Linear Transformation
\[s = T(r) = ar + b\]Segmental Linear Transformation
\[s = T(r) = \begin{cases} a_1 r + b_1, & \text{if } r < r_1 \\ a_2 r + b_2, & \text{if } r_1 \leq r < r_2 \\ a_3 r + b_3, & \text{if } r_2 \leq r < r_3 \\ \vdots \\ a_n r + b_n, & \text{if } r_{n-1} \leq r < r_n \\ a_{n+1} r + b_{n+1}, & \text{if } r \geq r_n \end{cases}\]Nonlinear Transformation
Log Transformation
\[s = T(r) = c \log(1 + r)\]
Power-Law (Gamma) Transformation
\[s = T(r) = cr^{\gamma}\]
Grayscale Threshold Transformation
\[s = T(r) = \begin{cases} 0, & \text{if } r < T \\ 255, & \text{if } r \geq T \end{cases}\]Histogram Equalization
Let \(r\) be a continuous variable limited to the range \([0, L-1]\), where \(L\) is the number of gray levels. The probability density function (PDF) of \(r\) is \(p_r(r)\), and the cumulative distribution function (CDF) of \(r\) is \(P_r(r)\). The PDF and CDF are defined as follows:
\[\begin{aligned} P_r(r) &= \int_{-\infty}^{r} p_r(w) dw\\ &= \int_{0}^{r} p_r(w) dw\\ \end{aligned}\]Now let \(s=(L-1)P_r(r)\) is a transformation function, \(s\) is limited to the range \([0, L-1]\), and the PDF of \(s\) is \(p_s(s)\). We can derive the PDF of \(s\) as follows:
\[p_s(s) = \frac{dP_s(s)}{ds} = \frac{dP_r(r)}{dr} \frac{dr}{ds} = p_r(r) \frac{dr}{ds}\]Then PDF of \(s\) can be expressed as follows:
\[\begin{aligned} \frac{ds}{dr} &= \frac{d}{dr} (L-1)P_r(r)\\ &= (L-1) \frac{dP_r(r)}{dr}\\ &= (L-1) p_r(r)\\ p_s(s) &= p_r(r) \frac{dr}{ds}\\ &= p_r(r) \frac{1}{\frac{ds}{dr}}\\ &= p_r(r) \frac{1}{(L-1) p_r(r)}\\ &= \frac{1}{L-1} \end{aligned}\]So the PDF of \(s\) is a uniform distribution.

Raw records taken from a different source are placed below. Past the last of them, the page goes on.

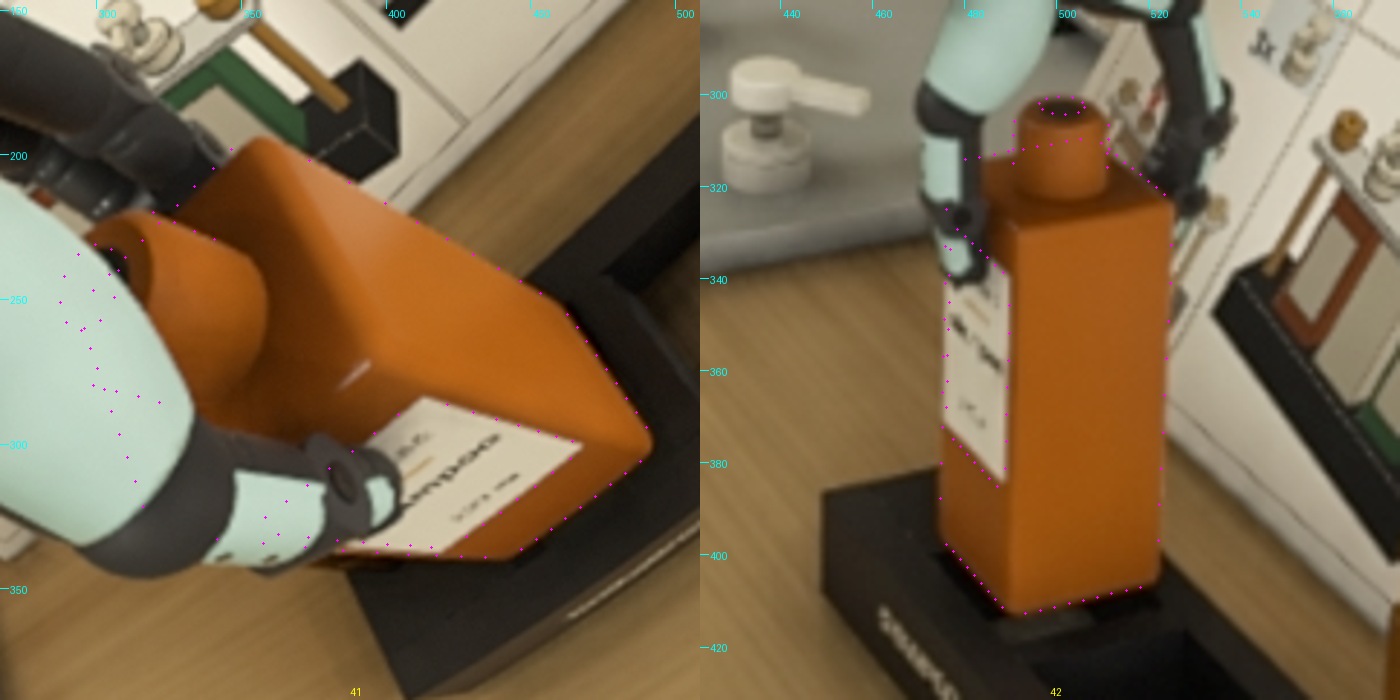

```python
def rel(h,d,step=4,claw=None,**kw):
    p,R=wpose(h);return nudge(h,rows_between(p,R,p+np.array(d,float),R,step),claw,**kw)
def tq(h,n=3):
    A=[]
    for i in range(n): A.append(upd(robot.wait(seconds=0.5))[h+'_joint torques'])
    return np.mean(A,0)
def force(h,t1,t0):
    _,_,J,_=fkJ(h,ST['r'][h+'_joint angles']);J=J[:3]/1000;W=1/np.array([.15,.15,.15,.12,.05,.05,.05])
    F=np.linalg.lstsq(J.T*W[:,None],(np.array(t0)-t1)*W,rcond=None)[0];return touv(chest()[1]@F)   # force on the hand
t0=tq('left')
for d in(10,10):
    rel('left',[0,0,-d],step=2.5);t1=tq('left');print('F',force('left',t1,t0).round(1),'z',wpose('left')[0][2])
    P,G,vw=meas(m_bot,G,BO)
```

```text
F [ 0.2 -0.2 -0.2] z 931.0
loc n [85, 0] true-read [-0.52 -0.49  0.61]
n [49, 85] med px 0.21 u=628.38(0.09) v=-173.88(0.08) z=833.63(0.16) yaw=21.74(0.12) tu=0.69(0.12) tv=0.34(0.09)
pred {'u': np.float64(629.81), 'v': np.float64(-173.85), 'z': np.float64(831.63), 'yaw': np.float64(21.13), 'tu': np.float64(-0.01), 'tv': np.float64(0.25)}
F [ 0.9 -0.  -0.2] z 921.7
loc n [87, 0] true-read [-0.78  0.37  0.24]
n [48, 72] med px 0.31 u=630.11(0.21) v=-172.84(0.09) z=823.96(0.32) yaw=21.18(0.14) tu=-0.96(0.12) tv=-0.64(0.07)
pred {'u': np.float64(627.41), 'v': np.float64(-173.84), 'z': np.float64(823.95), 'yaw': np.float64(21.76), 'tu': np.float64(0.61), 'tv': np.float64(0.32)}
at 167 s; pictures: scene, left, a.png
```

If we extend the case to discrete variables:
\[\begin{aligned} p_r(r) &= \frac{n_r}{MN}\\ P_r(r) &= \sum_{j=0}^{r} p_r(j)\\ s &= (L-1)P_r(r)\\ &= (L-1) \sum_{j=0}^{r} p_r(j)\\ &= (L-1) \sum_{j=0}^{r} \frac{n_j}{MN}\\ &= \frac{L-1}{MN} \sum_{j=0}^{r} n_j\\ \end{aligned}\]Since \(s\) must be an integer, we can round \(s\) to the nearest integer:
\[s = \left\lfloor \frac{L-1}{MN} \sum_{j=0}^{r} n_j + \frac{1}{2} \right\rfloor\]Let \(L=8\), \(M=N=64\), we can get a 3-bit image distribution.

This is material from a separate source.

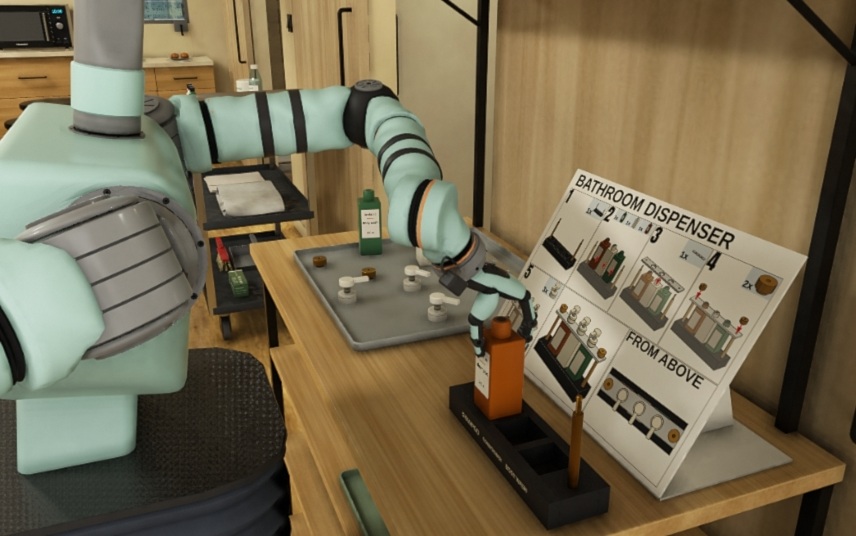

| \(r\) | \(n_r\) | \(p_r(r)\) | \(P_r(r)\) | \(T(r)\) | \(s\) |
|---|---|---|---|---|---|
| 0 | 500 | 0.1221 | 0.1221 | 0.8545 | 1 |
| 1 | 200 | 0.0488 | 0.1709 | 1.1963 | 1 |
| 2 | 256 | 0.0625 | 0.2334 | 1.6338 | 2 |
| 3 | 384 | 0.0938 | 0.3272 | 2.2904 | 2 |
| 4 | 512 | 0.1250 | 0.4522 | 3.1654 | 3 |
| 5 | 640 | 0.1563 | 0.6085 | 4.2595 | 4 |
| 6 | 768 | 0.1875 | 0.7960 | 5.5720 | 6 |
| 7 | 836 | 0.2041 | 1.0000 | 7.0000 | 7 |
Histogram Matching
Histogram matching is a method to match the histogram of an input image to the histogram of a reference image where histogram equalization is applied. Let \(r\) be the input and \(z\) be the output, the PDF of \(z\) is already known.

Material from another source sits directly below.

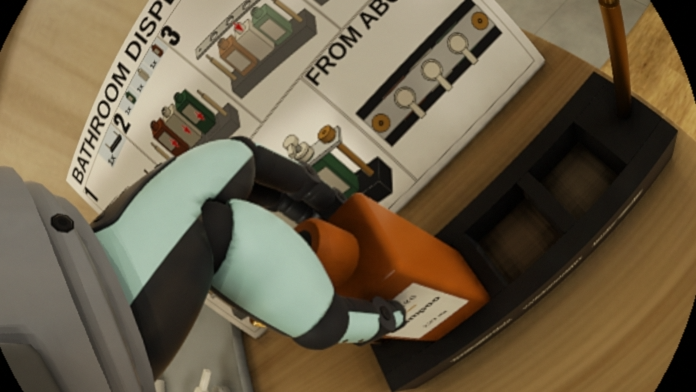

\[s = T(r) = (L-1)\int_{0}^{r} p_r(w) dw\]The CDF of \(z\) is expected to be the same as the CDF of \(r\):
\[G(z) = (L-1)\int_{0}^{z} p_z(w) dw = s\]Since we got the relation between \(z\) and \(s\). we can derive the transformation function \(z = G^{-1}(s)\).
\[z = G^{-1}(T(r)) = G^{-1}(s)\]If we extend the case to discrete variables, all we need to do is to find the histogram equalization transformation function of the input image and the reference image, and then find the mapping between the two transformation functions \(s\) and \(G(z)\), then we can get the transformation from \(r\) to \(z\). The goal of histogram matching is to transform \(r\) to \(z\) as close as possible.